In order to be assuredly convinced that the Eucharist perpetuates the passion and the death of the Saviour, see if Jesus be not in it the victim of the same treacheries, of the same violence, of the same humiliations. The sight will excite in your souls that compassion which the Saviour so greatly desires to receive from those for whose sake He gave Himself up.

Treason – is it not betraying the Eucharist as Judas did, if it be received with a soul stained with mortal sin? Is it not to betray it like Peter, if it be disowned in the practice of life, whether it be in presence of a mocking glance, or whether it be to avoid an injury or a sacrifice?

Violence – tabernacles profaned, hosts trodden under foot, given up to the sacrilegious treatment of infidels, pierced or covered with filthy spittle; did Jesus endure more than this in His Passion?

Humiliation – the smiles of the incredulous, the blasphemies of the impious, the ignorance of so many Christians; the ingratitude of so many others, the scandalous falls of certain of His friends.

Ignominies – the guilty negligence, the habitual irreverence, the carelessness and impropriety which border upon contempt and too closely recall to mind Caiphas, Herod, and Pilate, the insulting genuflections of the Pretorium, the crown of thorns, and the reed; is not all this the Passion?

Henceforth let pious women still draw near and weep over the patient victim of the Sacrament; let Veronica wipe His face and lift Him up from His ignominy; let Simon help to carry His cross and let John stand at the foot of the cross; let Mary be there to compassionate Him and to suffer in her heart, through sympathy, all that He suffers Himself. The Saviour continuing to endure the same Passion is in need of the same sympathy.


The remembrance of the passion and of the death of the Saviour is holiness, is consolation, is strength, is salvation; but in order to be all this, it is requisite that the memory of it should be so profoundly impressed on the mind, so sufficiently present to the spirit, so powerful enough to attach us to Jesus Christ, as to make us hate sin and fly from the occasion of it.

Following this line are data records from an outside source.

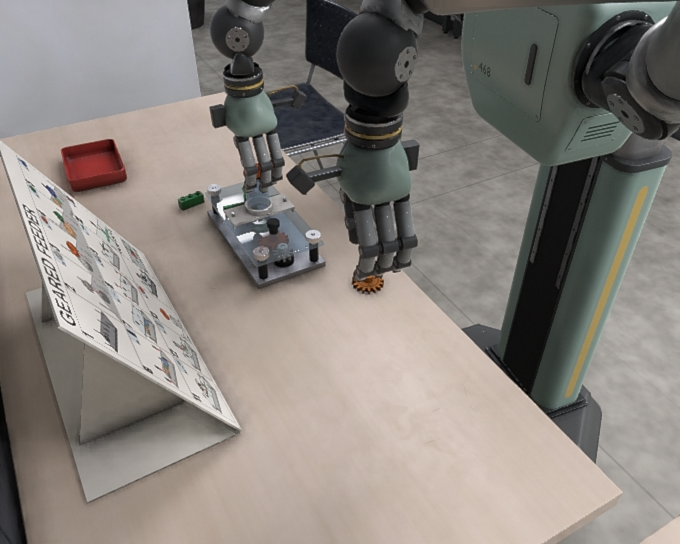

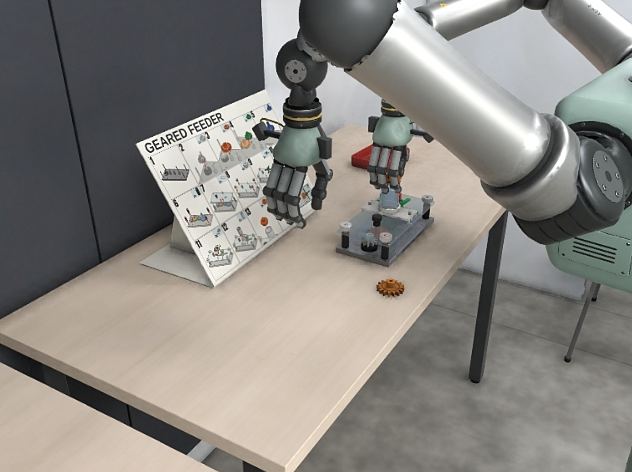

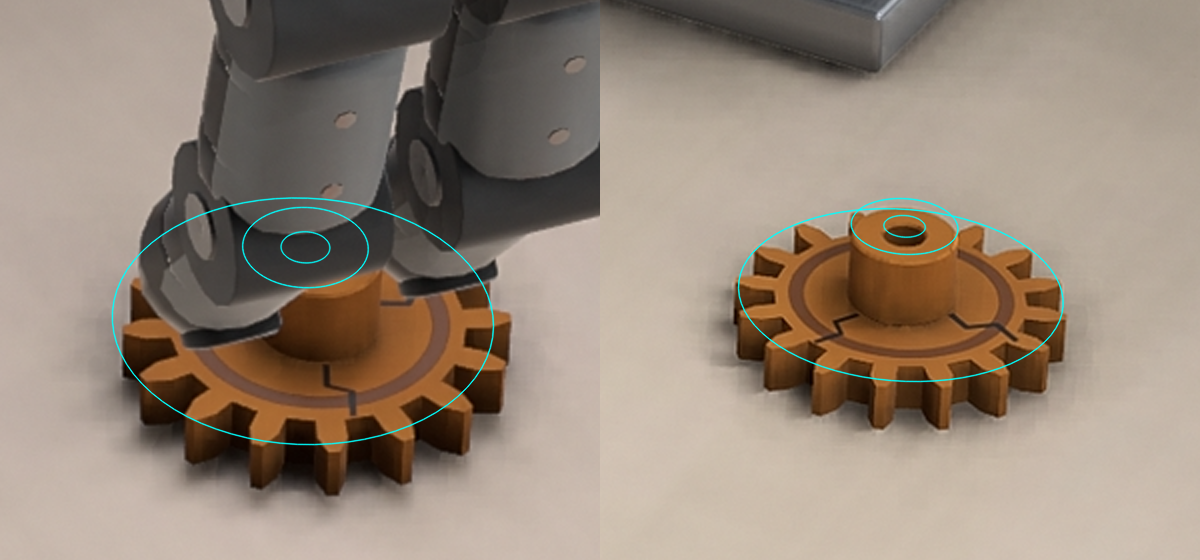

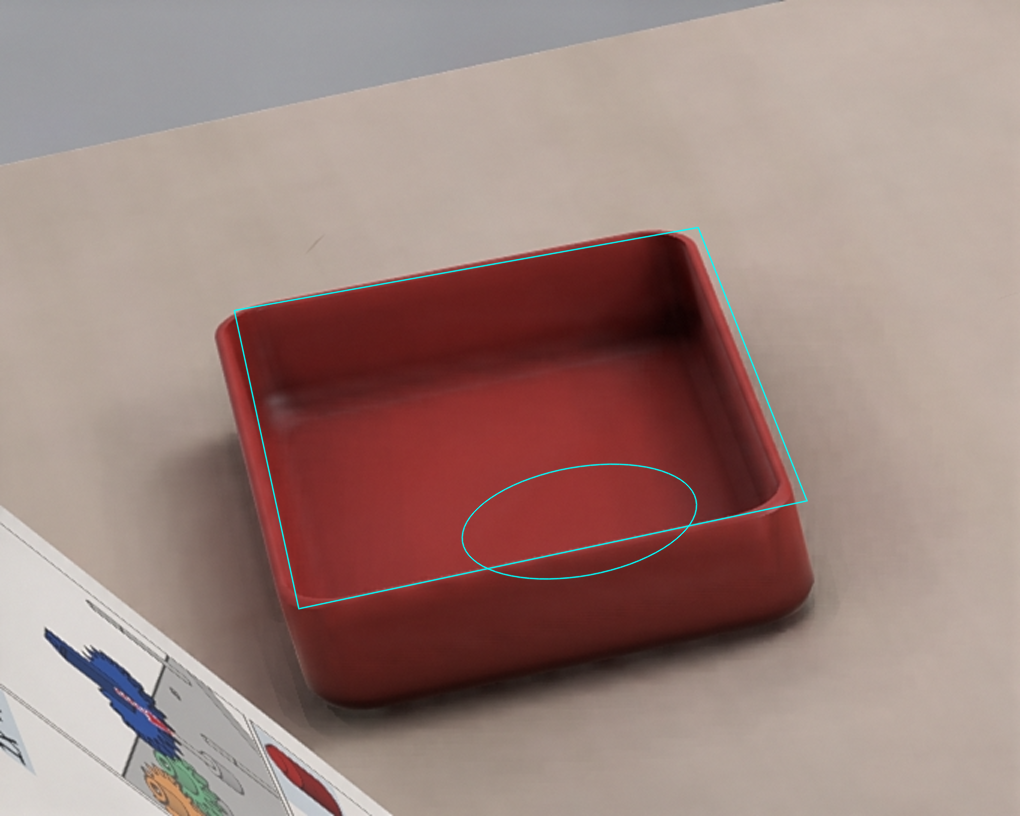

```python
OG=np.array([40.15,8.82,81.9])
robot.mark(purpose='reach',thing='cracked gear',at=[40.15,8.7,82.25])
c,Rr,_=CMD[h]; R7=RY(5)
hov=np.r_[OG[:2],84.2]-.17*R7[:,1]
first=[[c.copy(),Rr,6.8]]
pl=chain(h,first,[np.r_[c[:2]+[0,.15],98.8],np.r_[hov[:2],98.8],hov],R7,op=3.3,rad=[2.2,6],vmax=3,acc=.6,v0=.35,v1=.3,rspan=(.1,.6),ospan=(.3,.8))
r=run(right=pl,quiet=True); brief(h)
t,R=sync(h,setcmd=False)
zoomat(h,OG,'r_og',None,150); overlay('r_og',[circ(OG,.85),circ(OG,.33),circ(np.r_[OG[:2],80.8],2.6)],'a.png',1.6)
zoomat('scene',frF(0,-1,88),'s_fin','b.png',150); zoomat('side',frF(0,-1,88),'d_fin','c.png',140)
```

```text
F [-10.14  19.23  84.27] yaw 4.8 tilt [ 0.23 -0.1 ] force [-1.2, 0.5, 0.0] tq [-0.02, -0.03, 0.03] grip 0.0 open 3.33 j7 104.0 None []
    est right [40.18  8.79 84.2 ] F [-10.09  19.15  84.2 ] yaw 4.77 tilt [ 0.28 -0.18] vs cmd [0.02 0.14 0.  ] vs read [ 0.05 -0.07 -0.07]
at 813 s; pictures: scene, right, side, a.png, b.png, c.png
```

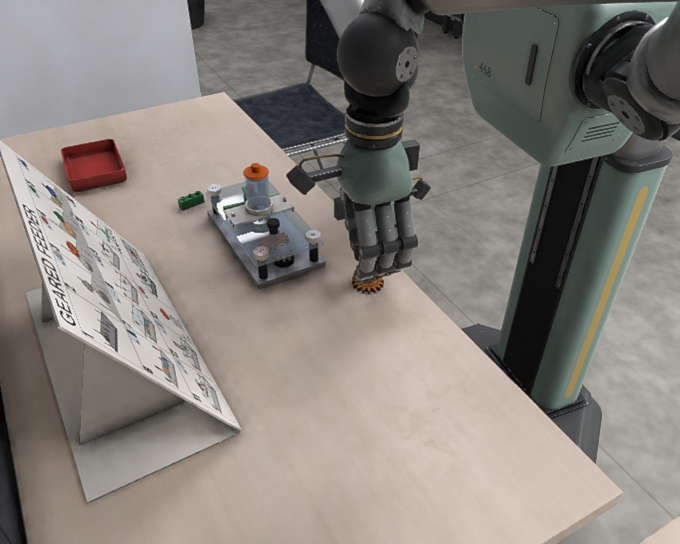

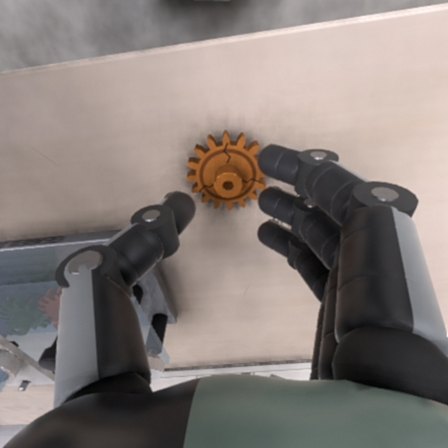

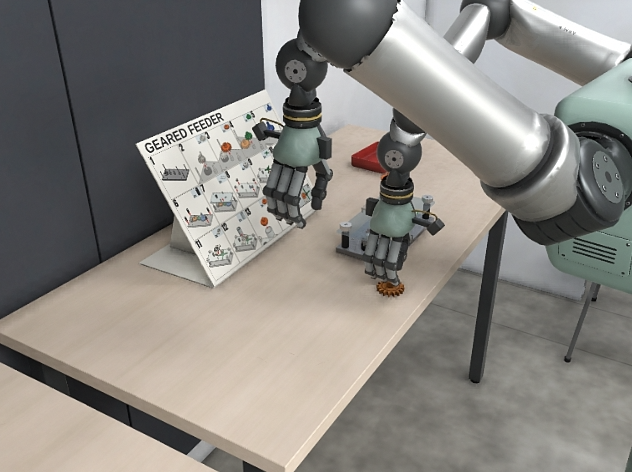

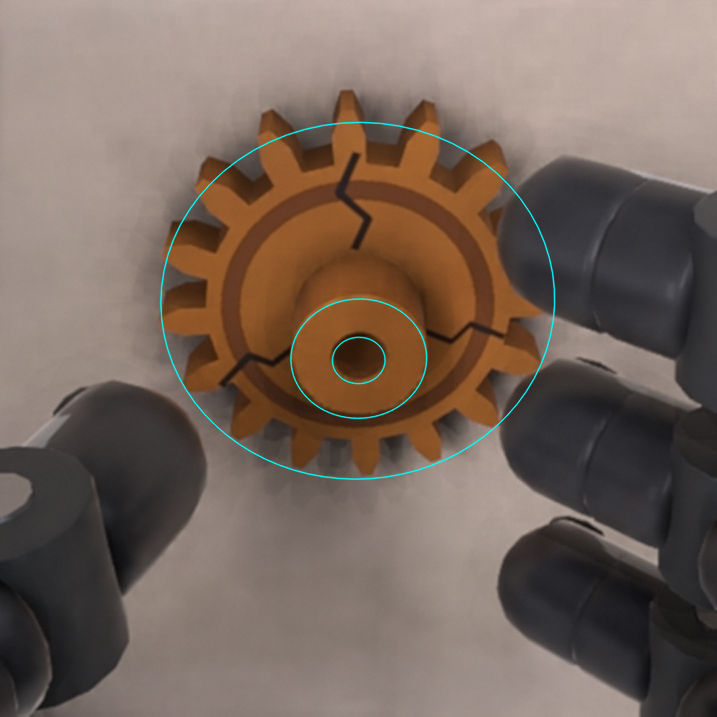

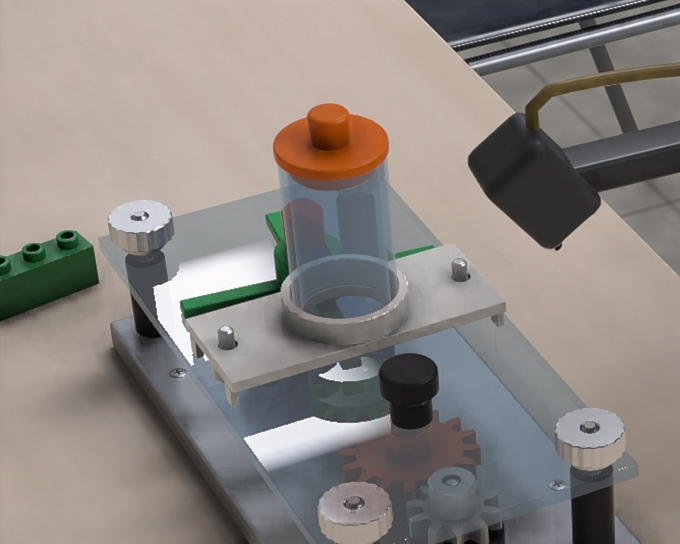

It is in order to give to the mystery of His Passion all its efficacy that the Saviour perpetuates Himself in so loving a manner in the Eucharist. Ask the Sacrament, then, to produce in you this effect of its institution; ask it as the fruit of the Communion when you receive it, of the Mass when you assist at it, of the hour of adoration which you will do well often to renew, whilst feeling all its importance.


Apply, in your ordinary meditation, the circumstances of the Passion to the Eucharistic state of the Saviour, that you may derive more fruit from it.